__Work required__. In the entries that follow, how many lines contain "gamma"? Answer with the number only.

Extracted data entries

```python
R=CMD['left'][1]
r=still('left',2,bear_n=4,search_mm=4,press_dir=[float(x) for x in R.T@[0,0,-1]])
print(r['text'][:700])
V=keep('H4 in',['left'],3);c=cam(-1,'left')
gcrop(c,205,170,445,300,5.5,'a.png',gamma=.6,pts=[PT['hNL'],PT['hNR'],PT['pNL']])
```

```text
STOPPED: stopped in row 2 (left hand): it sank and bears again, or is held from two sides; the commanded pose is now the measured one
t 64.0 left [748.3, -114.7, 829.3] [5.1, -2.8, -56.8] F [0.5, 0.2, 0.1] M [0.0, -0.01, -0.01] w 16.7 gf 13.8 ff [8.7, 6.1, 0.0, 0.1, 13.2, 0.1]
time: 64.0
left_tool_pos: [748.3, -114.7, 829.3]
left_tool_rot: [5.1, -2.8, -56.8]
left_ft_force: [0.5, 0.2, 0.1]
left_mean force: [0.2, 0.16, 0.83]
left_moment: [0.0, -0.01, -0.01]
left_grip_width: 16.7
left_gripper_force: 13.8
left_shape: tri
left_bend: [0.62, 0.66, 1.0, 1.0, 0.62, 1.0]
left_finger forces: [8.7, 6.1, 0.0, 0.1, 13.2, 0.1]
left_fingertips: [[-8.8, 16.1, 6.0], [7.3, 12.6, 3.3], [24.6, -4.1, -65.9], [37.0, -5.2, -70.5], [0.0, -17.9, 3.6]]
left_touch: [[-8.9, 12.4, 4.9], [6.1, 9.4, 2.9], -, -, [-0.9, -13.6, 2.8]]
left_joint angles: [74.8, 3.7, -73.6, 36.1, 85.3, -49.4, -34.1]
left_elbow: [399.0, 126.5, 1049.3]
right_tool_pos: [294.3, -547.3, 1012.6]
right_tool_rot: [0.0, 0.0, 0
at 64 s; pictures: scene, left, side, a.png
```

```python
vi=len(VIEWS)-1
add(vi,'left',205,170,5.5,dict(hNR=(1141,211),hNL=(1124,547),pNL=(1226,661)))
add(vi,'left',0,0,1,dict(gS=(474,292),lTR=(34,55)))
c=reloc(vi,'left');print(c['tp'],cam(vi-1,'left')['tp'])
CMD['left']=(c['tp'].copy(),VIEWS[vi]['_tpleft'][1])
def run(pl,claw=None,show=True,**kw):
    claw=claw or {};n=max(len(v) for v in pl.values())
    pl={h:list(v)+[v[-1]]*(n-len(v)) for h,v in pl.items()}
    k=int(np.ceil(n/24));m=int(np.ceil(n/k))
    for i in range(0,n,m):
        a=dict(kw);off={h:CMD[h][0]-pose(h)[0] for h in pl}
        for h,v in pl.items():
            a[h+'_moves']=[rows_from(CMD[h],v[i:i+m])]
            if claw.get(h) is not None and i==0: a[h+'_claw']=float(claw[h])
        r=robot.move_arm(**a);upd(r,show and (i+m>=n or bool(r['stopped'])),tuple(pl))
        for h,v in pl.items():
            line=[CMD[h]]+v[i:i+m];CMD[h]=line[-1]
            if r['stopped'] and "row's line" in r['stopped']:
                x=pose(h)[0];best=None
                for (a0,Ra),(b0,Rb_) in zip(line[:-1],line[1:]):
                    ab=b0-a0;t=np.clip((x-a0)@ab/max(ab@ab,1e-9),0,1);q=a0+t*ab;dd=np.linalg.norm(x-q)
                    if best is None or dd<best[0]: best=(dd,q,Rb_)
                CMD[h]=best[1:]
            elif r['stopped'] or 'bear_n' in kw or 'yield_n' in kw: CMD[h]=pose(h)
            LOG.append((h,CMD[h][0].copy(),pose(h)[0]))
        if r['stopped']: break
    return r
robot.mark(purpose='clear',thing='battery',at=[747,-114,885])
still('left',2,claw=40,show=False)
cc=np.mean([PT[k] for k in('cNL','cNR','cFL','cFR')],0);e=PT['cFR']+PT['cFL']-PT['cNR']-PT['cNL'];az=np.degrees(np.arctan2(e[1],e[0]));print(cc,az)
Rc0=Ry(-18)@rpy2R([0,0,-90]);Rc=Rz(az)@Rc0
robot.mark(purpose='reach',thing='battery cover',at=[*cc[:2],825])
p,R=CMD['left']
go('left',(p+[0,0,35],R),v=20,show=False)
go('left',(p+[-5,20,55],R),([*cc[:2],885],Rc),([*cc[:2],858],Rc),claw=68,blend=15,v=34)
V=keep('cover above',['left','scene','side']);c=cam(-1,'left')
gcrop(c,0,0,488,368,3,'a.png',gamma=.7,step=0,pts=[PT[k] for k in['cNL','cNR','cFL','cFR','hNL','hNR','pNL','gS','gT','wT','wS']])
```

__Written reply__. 2